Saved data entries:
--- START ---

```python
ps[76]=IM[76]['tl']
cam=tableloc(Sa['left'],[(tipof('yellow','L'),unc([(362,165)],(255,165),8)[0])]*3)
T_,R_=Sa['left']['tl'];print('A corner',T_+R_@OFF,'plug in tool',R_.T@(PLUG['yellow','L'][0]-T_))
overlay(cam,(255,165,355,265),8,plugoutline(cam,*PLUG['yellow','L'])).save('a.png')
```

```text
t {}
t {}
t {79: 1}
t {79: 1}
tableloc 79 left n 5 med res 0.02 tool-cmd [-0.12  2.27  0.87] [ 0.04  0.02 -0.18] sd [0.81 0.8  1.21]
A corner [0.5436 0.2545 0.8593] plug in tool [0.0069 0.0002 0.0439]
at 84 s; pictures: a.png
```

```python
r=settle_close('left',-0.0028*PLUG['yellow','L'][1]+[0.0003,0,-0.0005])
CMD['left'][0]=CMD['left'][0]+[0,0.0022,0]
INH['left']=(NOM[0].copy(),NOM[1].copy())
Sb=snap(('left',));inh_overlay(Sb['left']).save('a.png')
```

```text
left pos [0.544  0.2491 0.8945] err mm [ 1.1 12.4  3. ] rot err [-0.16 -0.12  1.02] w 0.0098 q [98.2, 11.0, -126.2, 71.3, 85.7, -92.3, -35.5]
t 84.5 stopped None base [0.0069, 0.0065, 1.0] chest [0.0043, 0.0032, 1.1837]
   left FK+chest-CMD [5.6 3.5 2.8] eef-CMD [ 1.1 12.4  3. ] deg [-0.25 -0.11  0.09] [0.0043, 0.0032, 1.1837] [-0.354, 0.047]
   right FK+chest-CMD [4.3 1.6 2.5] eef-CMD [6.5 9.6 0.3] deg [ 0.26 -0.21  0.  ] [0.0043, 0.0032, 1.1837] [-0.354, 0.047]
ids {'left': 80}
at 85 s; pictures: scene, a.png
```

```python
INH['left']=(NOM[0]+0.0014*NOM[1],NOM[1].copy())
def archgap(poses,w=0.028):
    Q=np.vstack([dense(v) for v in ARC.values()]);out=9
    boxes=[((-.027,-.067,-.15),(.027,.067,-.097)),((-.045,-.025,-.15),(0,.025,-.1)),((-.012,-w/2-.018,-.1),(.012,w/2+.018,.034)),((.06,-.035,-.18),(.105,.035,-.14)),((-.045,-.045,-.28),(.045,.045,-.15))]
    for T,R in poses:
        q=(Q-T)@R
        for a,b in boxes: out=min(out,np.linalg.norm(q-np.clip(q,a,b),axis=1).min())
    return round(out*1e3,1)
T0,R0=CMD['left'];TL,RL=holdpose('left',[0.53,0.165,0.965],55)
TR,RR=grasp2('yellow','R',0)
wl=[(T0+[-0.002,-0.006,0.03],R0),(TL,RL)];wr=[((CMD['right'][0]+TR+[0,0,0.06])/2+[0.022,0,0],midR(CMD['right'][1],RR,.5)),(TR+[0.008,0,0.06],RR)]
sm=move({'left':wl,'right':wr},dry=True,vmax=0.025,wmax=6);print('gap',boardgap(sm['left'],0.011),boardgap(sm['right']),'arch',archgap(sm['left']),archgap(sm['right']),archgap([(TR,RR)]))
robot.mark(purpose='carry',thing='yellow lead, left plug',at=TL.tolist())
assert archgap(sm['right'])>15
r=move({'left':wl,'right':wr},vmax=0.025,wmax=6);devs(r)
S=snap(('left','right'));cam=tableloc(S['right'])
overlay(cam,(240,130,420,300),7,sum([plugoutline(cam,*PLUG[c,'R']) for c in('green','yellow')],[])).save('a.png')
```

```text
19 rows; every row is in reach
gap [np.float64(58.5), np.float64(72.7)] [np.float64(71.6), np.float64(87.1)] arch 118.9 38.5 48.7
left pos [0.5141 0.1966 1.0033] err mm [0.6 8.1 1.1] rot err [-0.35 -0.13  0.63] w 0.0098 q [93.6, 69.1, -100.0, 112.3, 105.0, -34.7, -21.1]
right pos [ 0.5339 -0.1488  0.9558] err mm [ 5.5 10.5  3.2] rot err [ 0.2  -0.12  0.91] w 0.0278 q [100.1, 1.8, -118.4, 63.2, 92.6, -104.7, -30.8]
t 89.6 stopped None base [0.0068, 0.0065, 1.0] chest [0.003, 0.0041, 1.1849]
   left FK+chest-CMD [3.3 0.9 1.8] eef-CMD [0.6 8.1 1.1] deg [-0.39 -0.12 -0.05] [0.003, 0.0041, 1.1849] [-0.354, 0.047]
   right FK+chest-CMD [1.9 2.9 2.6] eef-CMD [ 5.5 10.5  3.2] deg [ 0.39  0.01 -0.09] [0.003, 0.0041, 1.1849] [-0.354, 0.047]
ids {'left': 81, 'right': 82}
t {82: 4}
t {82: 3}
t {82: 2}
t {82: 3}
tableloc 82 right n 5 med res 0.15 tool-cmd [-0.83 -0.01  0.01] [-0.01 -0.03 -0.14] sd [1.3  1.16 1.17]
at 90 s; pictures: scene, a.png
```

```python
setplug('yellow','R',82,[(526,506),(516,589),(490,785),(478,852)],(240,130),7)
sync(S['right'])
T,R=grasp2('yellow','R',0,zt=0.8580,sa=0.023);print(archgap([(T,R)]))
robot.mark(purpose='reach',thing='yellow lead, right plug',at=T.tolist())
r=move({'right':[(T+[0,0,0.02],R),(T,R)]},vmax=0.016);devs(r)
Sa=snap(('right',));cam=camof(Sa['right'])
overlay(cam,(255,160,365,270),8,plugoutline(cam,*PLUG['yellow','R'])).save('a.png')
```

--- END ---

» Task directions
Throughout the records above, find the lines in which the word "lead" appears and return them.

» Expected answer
robot.mark(purpose='carry',thing='yellow lead, left plug',at=TL.tolist())
robot.mark(purpose='reach',thing='yellow lead, right plug',at=T.tolist())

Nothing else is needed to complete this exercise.